Стать главным героем величайшей поэмы XX века – не только честь, но и бремя. И тем более бремя, если сюжет поэмы – неотвратимость твоей смерти. Лев Гумилев был арестован в 1938 году, в разгар сталинского террора, и отправлен из Ленинградского университета в лагерь. Почти полтора года его мать, великая поэтесса Анна Ахматова, билась за сына, писала бесчисленные ходатайства, заклиная власти хотя бы сообщить ей о судьбе сына. Эта безнадежная борьба увековечена в поэме «Реквием», самом знаменитом ее произведении.
«Реквием» посвящен всем матерям, всем женщинам, с которыми Ахматова стояла в бесконечных очередях у входа в НКВД на промозглой ленинградской улице. Валенки едва спасают ноги от обморожения, нужно стоять часами, чтобы приняли передачу или сообщили хоть что-нибудь о близком человеке, не вернувшемся с работы или разбуженном среди ночи, увезенном на «воронке» и сгинувшем. Жанр поэмы сочетает в себе элегию, плач и свидетельство, она завершается потрясающими, быть может, главными в русской литературе XX века, строфами:
При советском режиме, который поднимал на щит самоотверженный коллективизм, гражданственность и громогласных героев-богатырей, ахматовская поэзия одинокой любви, отчаяния, сердечной тоски и нежности была «антигосударственной». Тем более странным выглядит парадокс: свою личную жизнь она бесстрашно превратила в публичное событие. Льва, героя «Реквиема», это смущало, он часто напоминал, что хотя в поэме оплакивается его надвигающаяся гибель, на самом деле стихи эти написаны о ней самой. Трагедии Ахматовой становились публичным достоянием, и Лев Гумилев полагал, что страдания своих близких, в том числе его несчастье, она переживала прежде всего как собственный крест.

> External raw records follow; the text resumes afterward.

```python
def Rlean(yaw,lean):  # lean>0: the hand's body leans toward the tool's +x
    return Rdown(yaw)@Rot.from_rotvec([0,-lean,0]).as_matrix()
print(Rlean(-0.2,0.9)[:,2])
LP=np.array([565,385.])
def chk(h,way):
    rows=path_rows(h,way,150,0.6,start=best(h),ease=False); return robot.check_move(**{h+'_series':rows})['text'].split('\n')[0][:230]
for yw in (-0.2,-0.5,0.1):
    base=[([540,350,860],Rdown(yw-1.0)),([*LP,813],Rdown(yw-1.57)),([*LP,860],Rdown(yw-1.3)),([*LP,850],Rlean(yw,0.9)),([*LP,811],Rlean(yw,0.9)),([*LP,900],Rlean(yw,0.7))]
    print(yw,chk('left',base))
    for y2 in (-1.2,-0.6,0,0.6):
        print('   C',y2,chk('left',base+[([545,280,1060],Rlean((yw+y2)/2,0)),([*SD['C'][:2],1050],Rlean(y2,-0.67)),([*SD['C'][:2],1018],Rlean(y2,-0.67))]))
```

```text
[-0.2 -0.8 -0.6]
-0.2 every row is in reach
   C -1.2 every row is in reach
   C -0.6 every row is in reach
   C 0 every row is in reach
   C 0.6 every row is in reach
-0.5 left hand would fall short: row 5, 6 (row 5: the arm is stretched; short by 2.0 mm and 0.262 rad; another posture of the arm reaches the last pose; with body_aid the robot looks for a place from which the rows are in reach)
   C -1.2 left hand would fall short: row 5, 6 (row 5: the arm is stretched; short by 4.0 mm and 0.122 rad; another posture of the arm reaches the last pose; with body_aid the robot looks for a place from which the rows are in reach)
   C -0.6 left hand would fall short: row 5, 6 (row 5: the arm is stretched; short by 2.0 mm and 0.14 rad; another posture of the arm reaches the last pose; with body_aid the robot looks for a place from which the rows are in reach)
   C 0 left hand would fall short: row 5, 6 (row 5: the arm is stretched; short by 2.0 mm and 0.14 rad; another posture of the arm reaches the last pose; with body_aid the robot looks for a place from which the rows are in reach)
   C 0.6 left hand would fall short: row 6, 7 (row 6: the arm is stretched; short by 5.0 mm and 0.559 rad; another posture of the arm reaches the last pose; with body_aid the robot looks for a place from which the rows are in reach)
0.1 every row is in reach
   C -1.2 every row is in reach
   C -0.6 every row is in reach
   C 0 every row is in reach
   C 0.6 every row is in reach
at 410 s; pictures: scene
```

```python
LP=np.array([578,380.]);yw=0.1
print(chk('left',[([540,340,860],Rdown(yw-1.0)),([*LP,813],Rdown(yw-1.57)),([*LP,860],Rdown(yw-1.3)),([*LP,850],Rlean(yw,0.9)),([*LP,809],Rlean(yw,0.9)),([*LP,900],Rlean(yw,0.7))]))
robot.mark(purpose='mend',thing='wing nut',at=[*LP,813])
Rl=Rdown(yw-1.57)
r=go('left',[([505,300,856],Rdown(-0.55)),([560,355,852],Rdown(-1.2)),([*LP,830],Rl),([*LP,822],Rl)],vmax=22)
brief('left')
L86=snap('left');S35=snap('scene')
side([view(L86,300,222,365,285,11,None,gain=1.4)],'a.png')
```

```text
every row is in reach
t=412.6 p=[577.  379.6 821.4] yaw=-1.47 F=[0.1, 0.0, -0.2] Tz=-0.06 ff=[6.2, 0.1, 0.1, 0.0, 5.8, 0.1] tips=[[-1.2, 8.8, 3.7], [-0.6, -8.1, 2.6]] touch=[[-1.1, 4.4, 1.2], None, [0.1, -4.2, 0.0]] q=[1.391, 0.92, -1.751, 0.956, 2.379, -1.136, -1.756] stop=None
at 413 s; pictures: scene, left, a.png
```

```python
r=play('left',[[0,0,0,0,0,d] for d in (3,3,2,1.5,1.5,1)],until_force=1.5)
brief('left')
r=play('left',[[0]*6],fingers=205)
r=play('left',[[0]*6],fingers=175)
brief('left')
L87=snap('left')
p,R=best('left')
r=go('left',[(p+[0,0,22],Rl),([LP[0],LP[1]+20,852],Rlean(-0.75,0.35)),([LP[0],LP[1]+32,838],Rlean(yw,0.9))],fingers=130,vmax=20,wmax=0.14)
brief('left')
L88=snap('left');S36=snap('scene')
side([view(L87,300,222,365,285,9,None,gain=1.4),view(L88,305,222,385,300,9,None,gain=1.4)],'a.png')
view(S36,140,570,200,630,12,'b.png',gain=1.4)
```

Ахматова стала одним из самых влиятельных русских интеллектуалов XX века, совестью народа в те страшные годы сталинизма. Сын вынужден был делить мать со всей страной. Она была и величайшей его гордостью, и его страшным проклятием. Лев часто повторял, что из двух лагерных сроков первый он отбыл за папу, второй за маму. В первый раз его арестовали за отца-мученика, во второй раз, в чем он был неколебимо убежден, взяли заложником, чтобы гарантировать послушание Ахматовой. «Будь я не ее сыном, а сыном простой бабы, я был бы… процветающим советским профессором», – писал он из тюрьмы 25 марта 1955 года Эмме Герштейн.